From a whole spectrum of such instances that scream ‘sexism,’ one that she lists merits a complete reproduction in her own words:

The driver Eddie Irvine turned his charms on me at the Brazilian Grand Prix when the conversation turned to a mutual friend, a German F1 presenter whose contract had been unexpectedly cancelled.

“Oh that’s a shame,” he said from behind mirrored sunglasses. “It was good watching her arse walk down the paddock.”

I assumed he was being sarcastic. “Hmm…” I said. “I’ll miss her conversation too.”

“No, I won’t miss that,” he said, quite seriously. “She just looked good – she was just here to be looked at. That’s all any of you are here for, just to be looked at.”

There were eight other men sitting listening. Nobody said a word, except for Niki Lauda.
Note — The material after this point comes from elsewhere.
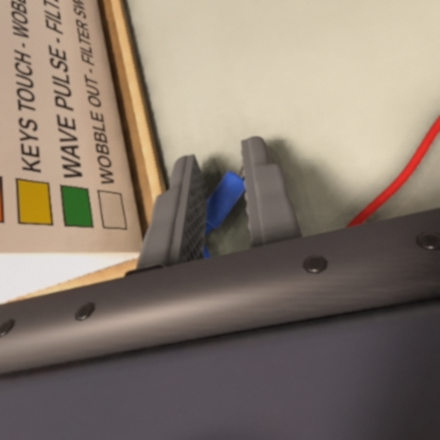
He looked at me from beneath his baseball cap and shrugged. “It’s a man’s world,” he said.

Turner mentions that both ‘on the track’ and ‘off the track,’ representation for females is judged by a singular yardstick – that of appearance and attractiveness. In fact, she goes ahead to recount an instance about having met a female IT engineer who had claimed that she had never faced any problems owing to her sex. In a chat with one of her male colleagues, Turner was told, “Yeah, but just think what we could do with her if she wasn’t such a dog.”

In a milieu as this, where such attitudes are so endemic that it is not exactly surprising that the sexist forces have vanquished the giant army of capitalism, how does one explain the regressively obsessive need to cling to the ideology of the Dark Ages and treat women as display objects? With this, it is time to answer why both worlds in F1 are so rife with sexism.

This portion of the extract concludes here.